Investors fret ARM will seek M&A after clawing back stability

Patrice Motsepe

AFRICAN Rainbow Minerals’ (ARM’s) solid results for the year to end-June have moved the group into a powerful financial and strategic position, but investors appear worried management could embark on a major new project that could destroy value.

That was the underlying tone of the questions fired by analysts at ARM executive chairman, Patrice Motsepe, and CEO, Mike Schmidt, at today’s presentation in Johannesburg.

Trading reaction on the JSE was cautious.

ARM’s shares initially jumped to R134 in early trading, but then slid back by midday and were basically unchanged from the previous day’s close of around R129/share. That’s despite the declaration of a 750 cents/share final dividend to make a total of R10 for the year which puts on ARM on a highly attractive historic yield of 7.8%.

The key takeaways from ARM’s latest numbers are that it returned to a net cash position of R995m at end-June compared with net debt of R1.27bn a year previously, and it has finalised the ARM Coal debt re-structuring with partner Glencore. That restructuring was heavily in ARM’s favour with ARM crediting a “net fair gain value” of R977m to headline earnings which jumped 51% to R4.8bn (previous comparable figure R3.2bn).

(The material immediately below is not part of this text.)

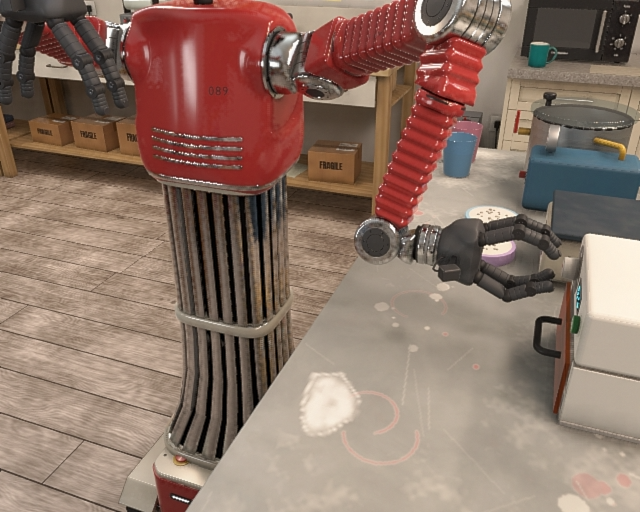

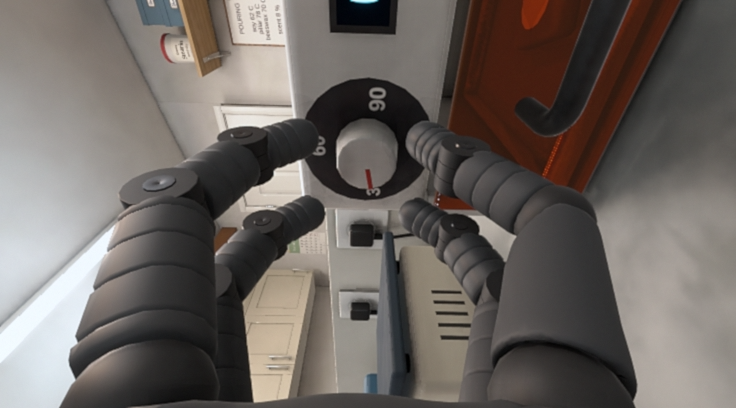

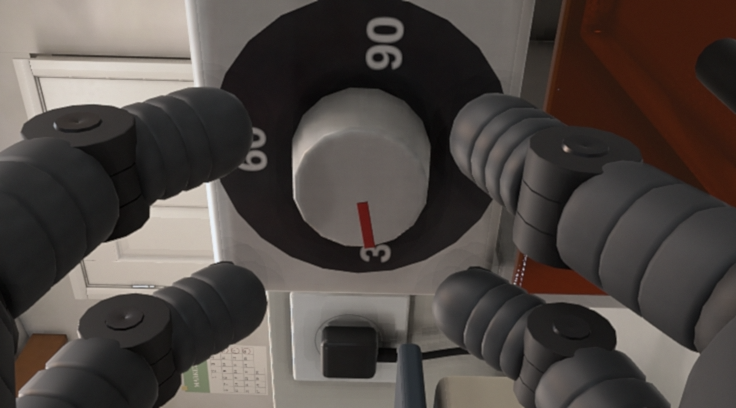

According to Schmidt: “The restructuring significantly improves ARM and ARMCoal’s obligations in terms of these loans”.

Other important strategic development flagged by Schmidt was the growth in ARM’s manganese business which is now on a par with the formerly dominant iron ore division when measured by EBITDA (earnings before interest, tax, depreciation and amortisation). In financial year 2013, iron ore accounted for 59% of EBITDA and manganese just 14%, but the latest results show a healthy diversification with the two commodities level-pegging at 38% for manganese and 37% for iron ore.

Schmidt commented that “… manganese is starting to deliver results” and pointed out that the iron ore business “… has delivered below inflation cost increases for five consecutive years”. He added: “We have a robust situation on our balance sheet which offers a lot of opportunity going forward”.

So what’s not to like? Well, it seems some analysts want to see ARM commit to a firmer dividend policy paying out a greater proportion of earnings to shareholders because they are concerned that ARM could plough its new-found wealth into a major ‘value destructive’ new project.

One analyst pointed out this concern appeared to be the reason that ARM was not being rated as highly by the market as its peers despite the good results.

There appears to be a particular concern that ARM might somehow get involved in the Wafi-Golpu copper/gold project that Harmony – in which ARM is the largest shareholder with a 14% stake – is so keen to pursue in Papua New Guinea.

That prospect was raised in March – when ARM reported interim results – by Motsepe’s rambling answer to an analyst’s direct question in which he neither confirmed nor denied the suggestion of involvement with Harmony in Wafi-Golpu.

Schmidt today effectively stonewalled on the question. He said ARM had a dedicated management team looking at “all the options” in copper, but that it would be “irresponsible” to go public with any findings at this stage.

Motsepe said ARM’s business approach was conservative and the group was not keen on high risk greenfields projects but also that ARM wanted to grow. And he added: “We have confidence in the future of Harmony and of Wafi-Golpu in Papua New Guinea”.